Colorado’s decision on SC-CO2 follows a landmark decision of the New York Public Service Commission in August, 2016, that not only put a price on SC-CO2 but also used that price in mandating long-term contracts to support at-risk nuclear power generation. In adopting the Clean Energy Standard, New York’s utility regulators implemented statewide energy goals of achieving 50% renewables and a 40% reduction in greenhouse gas emissions in the state by the year 2030.3 Effective April 1, 2017, all load-serving entities in New York are buying zero-emission attributes from these upstate nuclear generators at the rate of $17.51 per megawatt hour.
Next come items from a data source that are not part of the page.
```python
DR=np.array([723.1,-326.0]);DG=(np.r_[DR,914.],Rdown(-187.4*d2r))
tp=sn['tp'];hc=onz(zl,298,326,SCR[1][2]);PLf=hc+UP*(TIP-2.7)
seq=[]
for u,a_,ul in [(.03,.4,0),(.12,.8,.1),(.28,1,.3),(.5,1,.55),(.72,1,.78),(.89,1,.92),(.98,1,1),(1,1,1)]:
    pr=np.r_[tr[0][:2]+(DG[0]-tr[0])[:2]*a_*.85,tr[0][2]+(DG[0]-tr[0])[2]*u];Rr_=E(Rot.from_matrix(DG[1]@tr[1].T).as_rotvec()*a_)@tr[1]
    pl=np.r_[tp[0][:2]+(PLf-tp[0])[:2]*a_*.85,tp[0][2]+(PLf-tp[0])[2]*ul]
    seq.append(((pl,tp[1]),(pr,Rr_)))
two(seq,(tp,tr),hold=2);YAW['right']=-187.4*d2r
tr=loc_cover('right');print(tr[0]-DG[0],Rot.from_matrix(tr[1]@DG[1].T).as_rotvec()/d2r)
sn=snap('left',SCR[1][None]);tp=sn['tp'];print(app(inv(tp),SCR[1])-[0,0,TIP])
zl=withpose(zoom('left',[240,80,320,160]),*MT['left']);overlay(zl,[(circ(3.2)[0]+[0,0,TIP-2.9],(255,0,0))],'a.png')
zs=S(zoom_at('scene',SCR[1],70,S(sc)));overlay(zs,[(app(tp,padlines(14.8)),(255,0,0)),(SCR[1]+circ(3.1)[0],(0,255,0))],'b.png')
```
That will cost New York ratepayers billions of dollars over the next 12 years but avoid the early closure of three nuclear power plants.
Federal regulators began incorporating the SC-CO2 into their regulatory analysis beginning in President George W. Bush’s administration, following a Circuit Court ruling4 that agencies could and must quantify the cost of carbon emissions in their rulemaking as part of their obligations under President Ronald Reagan’s 1981 Executive Order that required all agencies to assess the full costs and benefits of their intended regulations. But there was no single measure of the SC-CO2 and agency approaches to measuring the cost varied. In 2009, President Barack Obama formed an interagency working group on the social cost of carbon and tasked it with creating a single methodology for determining the SC-CO2 and setting the dollar figure for the SC-CO2, which was most recently set at $36 per ton. In August, 2016, the US Court of Appeals for the 7th Circuit confirmed the propriety of using the SC-CO2 in rulemaking.5
Of course, the importance of SC-CO2 and the need to use it in setting policy depends entirely on one’s view of the basic concepts behind climate change, namely, is it happening, are humans influencing it, and what can and should the United States do about it. Clearly President Trump’s administration views the answers to these questions very differently than the last administration, and many have expected, therefore, that President Donald Trump’s administration would seek to discontinue or de-emphasize the use of the SC-CO2 in federal rulemaking. This appears to have begun with President Trump’s March 28, 2017, “Executive Order on Promoting Energy Independence and Economic Growth” which, among other steps, disbanded the interagency working group on the social cost of carbon and instructed agencies to ignore its prior work and instead refer to OMB Circular A-4 of September 17, 2003 (Regulatory Analysis). This means that federal agencies will no longer use a standard SC-CO2 figure (the $36/ ton recent figure) and will instead be required to determine the social SC-CO2 independently, which will presumably lead to lower figures being used by agencies headed by appointees of President Trump.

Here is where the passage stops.